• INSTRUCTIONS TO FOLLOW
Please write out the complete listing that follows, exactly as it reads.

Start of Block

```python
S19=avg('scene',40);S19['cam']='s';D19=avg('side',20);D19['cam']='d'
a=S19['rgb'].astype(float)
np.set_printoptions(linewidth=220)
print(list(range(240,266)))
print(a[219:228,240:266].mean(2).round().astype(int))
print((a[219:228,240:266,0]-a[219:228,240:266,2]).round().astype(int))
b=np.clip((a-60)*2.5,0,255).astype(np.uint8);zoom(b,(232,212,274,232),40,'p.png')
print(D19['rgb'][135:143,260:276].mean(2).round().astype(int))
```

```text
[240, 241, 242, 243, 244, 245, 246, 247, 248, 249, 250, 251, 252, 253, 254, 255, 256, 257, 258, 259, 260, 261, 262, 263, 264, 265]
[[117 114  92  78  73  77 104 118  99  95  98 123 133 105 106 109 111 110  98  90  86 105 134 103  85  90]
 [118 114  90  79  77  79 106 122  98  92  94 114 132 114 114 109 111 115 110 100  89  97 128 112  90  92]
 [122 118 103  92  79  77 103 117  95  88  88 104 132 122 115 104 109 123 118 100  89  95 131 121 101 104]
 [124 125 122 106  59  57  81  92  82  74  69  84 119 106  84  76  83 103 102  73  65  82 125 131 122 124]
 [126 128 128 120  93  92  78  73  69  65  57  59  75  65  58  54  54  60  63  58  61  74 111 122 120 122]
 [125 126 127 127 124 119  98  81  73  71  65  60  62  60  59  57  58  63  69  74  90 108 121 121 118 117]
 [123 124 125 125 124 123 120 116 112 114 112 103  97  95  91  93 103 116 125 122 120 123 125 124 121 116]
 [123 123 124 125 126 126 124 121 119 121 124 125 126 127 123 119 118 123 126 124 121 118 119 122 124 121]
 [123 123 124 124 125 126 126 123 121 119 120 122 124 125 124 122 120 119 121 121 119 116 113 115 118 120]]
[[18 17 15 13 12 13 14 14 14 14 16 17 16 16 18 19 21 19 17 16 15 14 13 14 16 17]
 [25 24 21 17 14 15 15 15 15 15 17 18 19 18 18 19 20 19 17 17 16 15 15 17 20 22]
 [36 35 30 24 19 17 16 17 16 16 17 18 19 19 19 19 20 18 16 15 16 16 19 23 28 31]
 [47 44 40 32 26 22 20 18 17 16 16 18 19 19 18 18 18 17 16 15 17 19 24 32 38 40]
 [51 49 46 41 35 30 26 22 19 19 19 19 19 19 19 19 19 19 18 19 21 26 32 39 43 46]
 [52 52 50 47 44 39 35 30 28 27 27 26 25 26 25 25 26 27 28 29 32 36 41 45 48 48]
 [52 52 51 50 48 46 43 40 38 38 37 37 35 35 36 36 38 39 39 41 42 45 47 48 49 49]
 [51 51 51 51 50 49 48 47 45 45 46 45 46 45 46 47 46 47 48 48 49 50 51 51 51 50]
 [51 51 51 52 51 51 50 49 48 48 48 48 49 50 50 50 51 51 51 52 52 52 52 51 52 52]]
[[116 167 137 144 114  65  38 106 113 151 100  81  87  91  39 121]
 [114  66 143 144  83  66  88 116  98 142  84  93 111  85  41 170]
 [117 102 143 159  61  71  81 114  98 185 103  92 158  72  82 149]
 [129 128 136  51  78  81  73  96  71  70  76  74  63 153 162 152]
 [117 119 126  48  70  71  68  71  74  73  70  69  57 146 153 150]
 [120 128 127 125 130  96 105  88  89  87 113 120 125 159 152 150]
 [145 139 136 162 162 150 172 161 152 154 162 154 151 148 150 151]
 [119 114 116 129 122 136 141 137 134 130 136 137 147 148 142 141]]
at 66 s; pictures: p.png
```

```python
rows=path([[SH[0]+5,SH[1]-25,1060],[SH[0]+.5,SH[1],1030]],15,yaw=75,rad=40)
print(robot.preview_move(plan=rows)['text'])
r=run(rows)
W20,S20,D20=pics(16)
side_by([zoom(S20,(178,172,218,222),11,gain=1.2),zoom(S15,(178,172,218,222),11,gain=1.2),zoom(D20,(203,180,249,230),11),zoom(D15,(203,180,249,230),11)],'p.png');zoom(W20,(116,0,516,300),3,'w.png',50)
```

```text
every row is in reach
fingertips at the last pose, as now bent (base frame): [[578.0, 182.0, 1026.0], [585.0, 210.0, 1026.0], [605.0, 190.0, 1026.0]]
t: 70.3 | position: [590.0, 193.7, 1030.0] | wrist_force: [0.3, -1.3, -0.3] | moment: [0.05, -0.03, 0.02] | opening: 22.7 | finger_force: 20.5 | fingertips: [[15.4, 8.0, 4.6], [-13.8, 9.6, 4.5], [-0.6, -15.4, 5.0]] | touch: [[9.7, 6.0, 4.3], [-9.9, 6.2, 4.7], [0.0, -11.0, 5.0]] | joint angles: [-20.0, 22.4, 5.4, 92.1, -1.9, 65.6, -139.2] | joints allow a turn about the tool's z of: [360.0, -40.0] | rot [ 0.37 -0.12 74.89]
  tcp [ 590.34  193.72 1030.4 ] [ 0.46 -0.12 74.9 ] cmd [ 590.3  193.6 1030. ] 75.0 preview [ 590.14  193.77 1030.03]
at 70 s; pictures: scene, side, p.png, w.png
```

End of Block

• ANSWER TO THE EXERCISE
```python
S19=avg('scene',40);S19['cam']='s';D19=avg('side',20);D19['cam']='d'
a=S19['rgb'].astype(float)
np.set_printoptions(linewidth=220)
print(list(range(240,266)))
print(a[219:228,240:266].mean(2).round().astype(int))
print((a[219:228,240:266,0]-a[219:228,240:266,2]).round().astype(int))
b=np.clip((a-60)*2.5,0,255).astype(np.uint8);zoom(b,(232,212,274,232),40,'p.png')
print(D19['rgb'][135:143,260:276].mean(2).round().astype(int))
```

```text
[240, 241, 242, 243, 244, 245, 246, 247, 248, 249, 250, 251, 252, 253, 254, 255, 256, 257, 258, 259, 260, 261, 262, 263, 264, 265]
[[117 114  92  78  73  77 104 118  99  95  98 123 133 105 106 109 111 110  98  90  86 105 134 103  85  90]
 [118 114  90  79  77  79 106 122  98  92  94 114 132 114 114 109 111 115 110 100  89  97 128 112  90  92]
 [122 118 103  92  79  77 103 117  95  88  88 104 132 122 115 104 109 123 118 100  89  95 131 121 101 104]
 [124 125 122 106  59  57  81  92  82  74  69  84 119 106  84  76  83 103 102  73  65  82 125 131 122 124]
 [126 128 128 120  93  92  78  73  69  65  57  59  75  65  58  54  54  60  63  58  61  74 111 122 120 122]
 [125 126 127 127 124 119  98  81  73  71  65  60  62  60  59  57  58  63  69  74  90 108 121 121 118 117]
 [123 124 125 125 124 123 120 116 112 114 112 103  97  95  91  93 103 116 125 122 120 123 125 124 121 116]
 [123 123 124 125 126 126 124 121 119 121 124 125 126 127 123 119 118 123 126 124 121 118 119 122 124 121]
 [123 123 124 124 125 126 126 123 121 119 120 122 124 125 124 122 120 119 121 121 119 116 113 115 118 120]]
[[18 17 15 13 12 13 14 14 14 14 16 17 16 16 18 19 21 19 17 16 15 14 13 14 16 17]
 [25 24 21 17 14 15 15 15 15 15 17 18 19 18 18 19 20 19 17 17 16 15 15 17 20 22]
 [36 35 30 24 19 17 16 17 16 16 17 18 19 19 19 19 20 18 16 15 16 16 19 23 28 31]
 [47 44 40 32 26 22 20 18 17 16 16 18 19 19 18 18 18 17 16 15 17 19 24 32 38 40]
 [51 49 46 41 35 30 26 22 19 19 19 19 19 19 19 19 19 19 18 19 21 26 32 39 43 46]
 [52 52 50 47 44 39 35 30 28 27 27 26 25 26 25 25 26 27 28 29 32 36 41 45 48 48]
 [52 52 51 50 48 46 43 40 38 38 37 37 35 35 36 36 38 39 39 41 42 45 47 48 49 49]
 [51 51 51 51 50 49 48 47 45 45 46 45 46 45 46 47 46 47 48 48 49 50 51 51 51 50]
 [51 51 51 52 51 51 50 49 48 48 48 48 49 50 50 50 51 51 51 52 52 52 52 51 52 52]]
[[116 167 137 144 114  65  38 106 113 151 100  81  87  91  39 121]
 [114  66 143 144  83  66  88 116  98 142  84  93 111  85  41 170]
 [117 102 143 159  61  71  81 114  98 185 103  92 158  72  82 149]
 [129 128 136  51  78  81  73  96  71  70  76  74  63 153 162 152]
 [117 119 126  48  70  71  68  71  74  73  70  69  57 146 153 150]
 [120 128 127 125 130  96 105  88  89  87 113 120 125 159 152 150]
 [145 139 136 162 162 150 172 161 152 154 162 154 151 148 150 151]
 [119 114 116 129 122 136 141 137 134 130 136 137 147 148 142 141]]
at 66 s; pictures: p.png
```

```python
rows=path([[SH[0]+5,SH[1]-25,1060],[SH[0]+.5,SH[1],1030]],15,yaw=75,rad=40)
print(robot.preview_move(plan=rows)['text'])
r=run(rows)
W20,S20,D20=pics(16)
side_by([zoom(S20,(178,172,218,222),11,gain=1.2),zoom(S15,(178,172,218,222),11,gain=1.2),zoom(D20,(203,180,249,230),11),zoom(D15,(203,180,249,230),11)],'p.png');zoom(W20,(116,0,516,300),3,'w.png',50)
```

```text
every row is in reach
fingertips at the last pose, as now bent (base frame): [[578.0, 182.0, 1026.0], [585.0, 210.0, 1026.0], [605.0, 190.0, 1026.0]]
t: 70.3 | position: [590.0, 193.7, 1030.0] | wrist_force: [0.3, -1.3, -0.3] | moment: [0.05, -0.03, 0.02] | opening: 22.7 | finger_force: 20.5 | fingertips: [[15.4, 8.0, 4.6], [-13.8, 9.6, 4.5], [-0.6, -15.4, 5.0]] | touch: [[9.7, 6.0, 4.3], [-9.9, 6.2, 4.7], [0.0, -11.0, 5.0]] | joint angles: [-20.0, 22.4, 5.4, 92.1, -1.9, 65.6, -139.2] | joints allow a turn about the tool's z of: [360.0, -40.0] | rot [ 0.37 -0.12 74.89]
  tcp [ 590.34  193.72 1030.4 ] [ 0.46 -0.12 74.9 ] cmd [ 590.3  193.6 1030. ] 75.0 preview [ 590.14  193.77 1030.03]
at 70 s; pictures: scene, side, p.png, w.png
```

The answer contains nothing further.